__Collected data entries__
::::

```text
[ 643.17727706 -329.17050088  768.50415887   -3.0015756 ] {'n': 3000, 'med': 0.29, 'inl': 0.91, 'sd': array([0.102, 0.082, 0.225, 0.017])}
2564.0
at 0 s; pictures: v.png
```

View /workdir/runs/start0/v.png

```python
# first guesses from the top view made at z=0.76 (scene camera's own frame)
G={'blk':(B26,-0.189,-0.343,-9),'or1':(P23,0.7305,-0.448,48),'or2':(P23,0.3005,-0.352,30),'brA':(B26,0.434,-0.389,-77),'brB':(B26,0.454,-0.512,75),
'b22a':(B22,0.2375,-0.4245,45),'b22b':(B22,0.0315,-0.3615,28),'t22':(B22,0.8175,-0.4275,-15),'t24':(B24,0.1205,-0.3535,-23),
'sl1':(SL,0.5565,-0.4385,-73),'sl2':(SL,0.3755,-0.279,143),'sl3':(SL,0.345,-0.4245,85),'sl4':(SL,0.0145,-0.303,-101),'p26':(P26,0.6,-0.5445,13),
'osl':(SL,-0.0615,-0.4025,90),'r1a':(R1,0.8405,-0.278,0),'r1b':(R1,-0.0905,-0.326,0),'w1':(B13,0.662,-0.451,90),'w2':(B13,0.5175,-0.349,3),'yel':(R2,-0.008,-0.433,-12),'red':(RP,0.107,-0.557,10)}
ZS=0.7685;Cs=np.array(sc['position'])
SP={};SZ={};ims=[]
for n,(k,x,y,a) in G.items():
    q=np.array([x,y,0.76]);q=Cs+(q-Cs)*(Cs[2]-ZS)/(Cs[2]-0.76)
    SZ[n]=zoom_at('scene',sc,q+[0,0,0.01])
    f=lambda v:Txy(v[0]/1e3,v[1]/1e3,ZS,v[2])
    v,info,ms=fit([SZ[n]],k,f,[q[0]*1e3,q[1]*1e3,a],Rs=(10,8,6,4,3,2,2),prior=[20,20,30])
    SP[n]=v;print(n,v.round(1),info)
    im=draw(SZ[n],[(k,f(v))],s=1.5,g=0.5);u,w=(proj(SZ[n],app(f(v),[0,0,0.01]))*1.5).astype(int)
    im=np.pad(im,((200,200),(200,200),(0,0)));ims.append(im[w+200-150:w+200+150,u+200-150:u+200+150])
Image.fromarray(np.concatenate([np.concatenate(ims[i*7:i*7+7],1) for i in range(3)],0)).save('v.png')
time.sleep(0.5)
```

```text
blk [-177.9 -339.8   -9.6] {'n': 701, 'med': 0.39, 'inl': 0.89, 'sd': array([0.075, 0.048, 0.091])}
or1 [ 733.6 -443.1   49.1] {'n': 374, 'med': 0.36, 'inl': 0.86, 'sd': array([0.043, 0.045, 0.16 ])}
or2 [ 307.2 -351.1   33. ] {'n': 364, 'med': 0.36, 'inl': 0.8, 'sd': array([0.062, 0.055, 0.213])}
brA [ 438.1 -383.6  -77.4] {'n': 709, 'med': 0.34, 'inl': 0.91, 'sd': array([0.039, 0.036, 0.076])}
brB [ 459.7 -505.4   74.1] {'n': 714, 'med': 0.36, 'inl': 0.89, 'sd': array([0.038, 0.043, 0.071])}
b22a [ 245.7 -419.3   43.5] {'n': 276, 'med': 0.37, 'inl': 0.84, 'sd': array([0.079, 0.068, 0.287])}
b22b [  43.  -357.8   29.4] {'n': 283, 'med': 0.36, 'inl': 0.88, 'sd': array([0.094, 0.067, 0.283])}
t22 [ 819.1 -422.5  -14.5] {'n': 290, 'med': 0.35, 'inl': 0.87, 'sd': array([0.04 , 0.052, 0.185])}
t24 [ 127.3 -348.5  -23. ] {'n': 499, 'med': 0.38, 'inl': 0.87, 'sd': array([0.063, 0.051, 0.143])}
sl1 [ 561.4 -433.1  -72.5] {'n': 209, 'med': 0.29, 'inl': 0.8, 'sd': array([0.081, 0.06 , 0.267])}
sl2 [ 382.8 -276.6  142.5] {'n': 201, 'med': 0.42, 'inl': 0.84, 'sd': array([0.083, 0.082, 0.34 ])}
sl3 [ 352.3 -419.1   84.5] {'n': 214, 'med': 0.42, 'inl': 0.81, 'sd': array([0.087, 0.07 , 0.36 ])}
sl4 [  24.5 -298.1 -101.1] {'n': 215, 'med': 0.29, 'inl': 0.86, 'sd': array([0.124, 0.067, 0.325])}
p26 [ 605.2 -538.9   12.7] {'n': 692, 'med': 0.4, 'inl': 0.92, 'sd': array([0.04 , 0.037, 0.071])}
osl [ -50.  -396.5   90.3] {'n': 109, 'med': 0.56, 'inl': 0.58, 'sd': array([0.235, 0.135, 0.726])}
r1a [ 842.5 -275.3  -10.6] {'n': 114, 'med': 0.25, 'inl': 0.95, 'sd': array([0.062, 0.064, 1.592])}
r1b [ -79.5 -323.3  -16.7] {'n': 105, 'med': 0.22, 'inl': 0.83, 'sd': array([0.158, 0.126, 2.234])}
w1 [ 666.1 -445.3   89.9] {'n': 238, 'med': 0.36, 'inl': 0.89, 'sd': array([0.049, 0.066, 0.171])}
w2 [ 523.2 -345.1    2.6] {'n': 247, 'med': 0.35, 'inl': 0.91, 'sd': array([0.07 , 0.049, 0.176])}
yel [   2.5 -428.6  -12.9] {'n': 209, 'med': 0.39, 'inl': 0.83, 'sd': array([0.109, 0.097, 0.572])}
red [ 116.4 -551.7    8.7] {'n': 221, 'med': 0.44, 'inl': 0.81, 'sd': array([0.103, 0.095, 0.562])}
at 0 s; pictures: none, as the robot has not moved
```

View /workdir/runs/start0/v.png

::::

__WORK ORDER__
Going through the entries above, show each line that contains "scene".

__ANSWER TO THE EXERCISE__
# first guesses from the top view made at z=0.76 (scene camera's own frame)
    SZ[n]=zoom_at('scene',sc,q+[0,0,0.01])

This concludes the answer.